Make the most of your employee benefits with these 5 tips

Most American workers say they understand the importance of their employee benefits and personal finances, yet two out of five admit they know little or nothing about them, new research finds.

As employee benefits season begins, most people seemingly have their financial house in order, saying they prioritize understanding their personal finances (77 percent), having enough medical insurance (74 percent) and being on track to retire comfortably (65 percent), according to the 2015 MassMutual Employee Benefits Security Study. Yet, 38 percent say they know little or nothing about their employer-provided benefits such as health care, life insurance, 401(k) retirement plans and other benefits, the study finds.

MassMutual commissioned the study by KRC Research as part of an initiative to help educate workers about their employer-provided benefits and enable them to make better choices in selecting health care coverage, insurance protection, retirement savings and other benefits.
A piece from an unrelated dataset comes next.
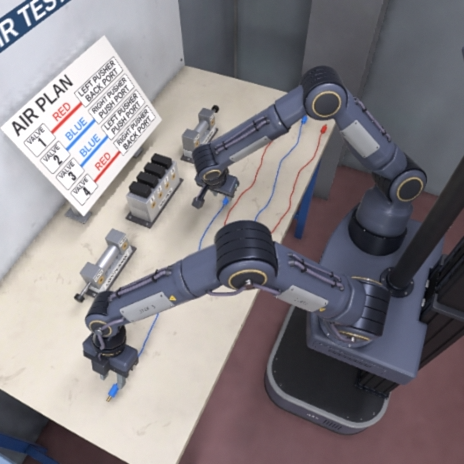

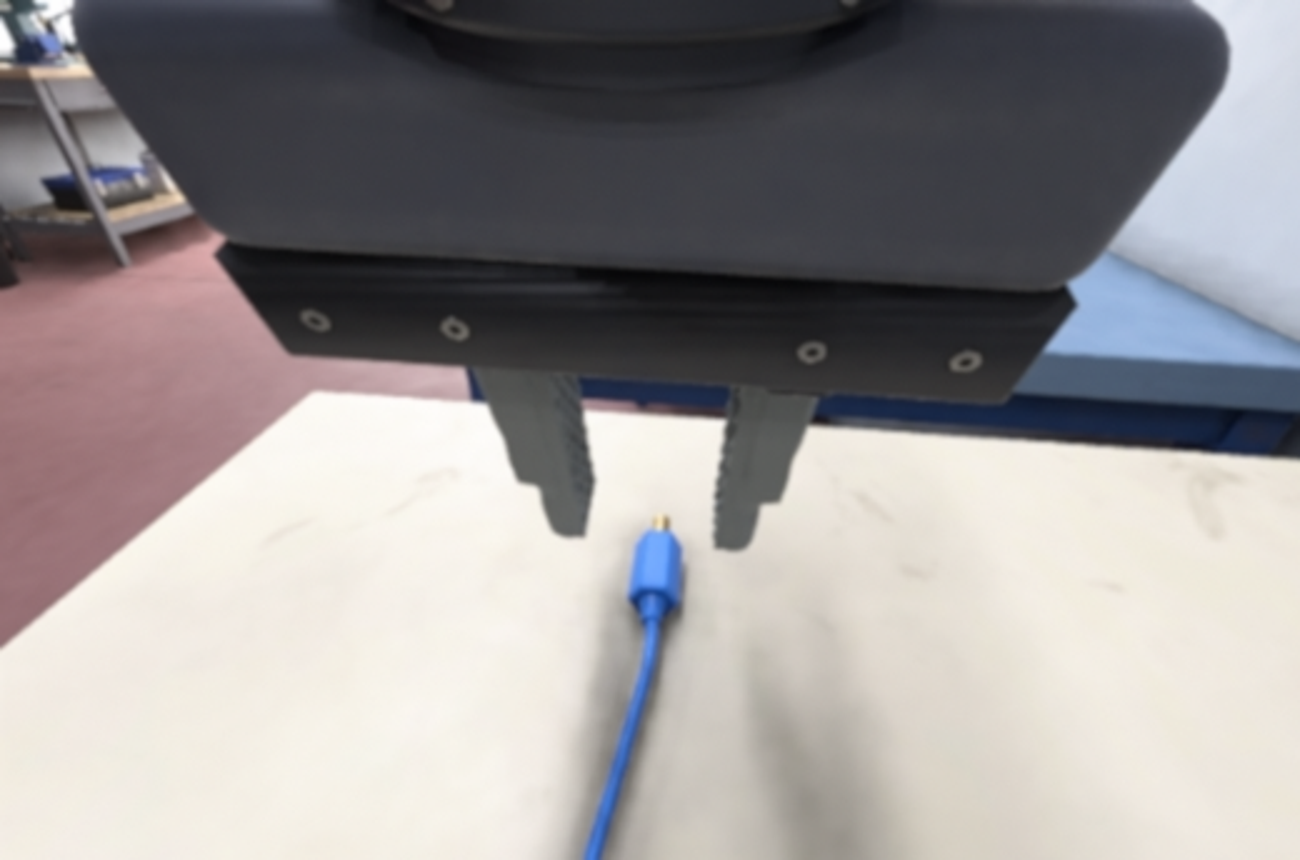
The study focused on 1,517 working Americans who were at least age 18 in a wide variety of jobs and industries.

“Personal finances continue to bedevil many Americans, especially when it comes to understanding and making the most of their employee benefits,” says Elaine Sarsynski, executive vice president of MassMutual Retirement Services and Worksite Insurance. “Fortunately, there are resources for people to turn to get help in prioritizing and managing both their benefits and finances.”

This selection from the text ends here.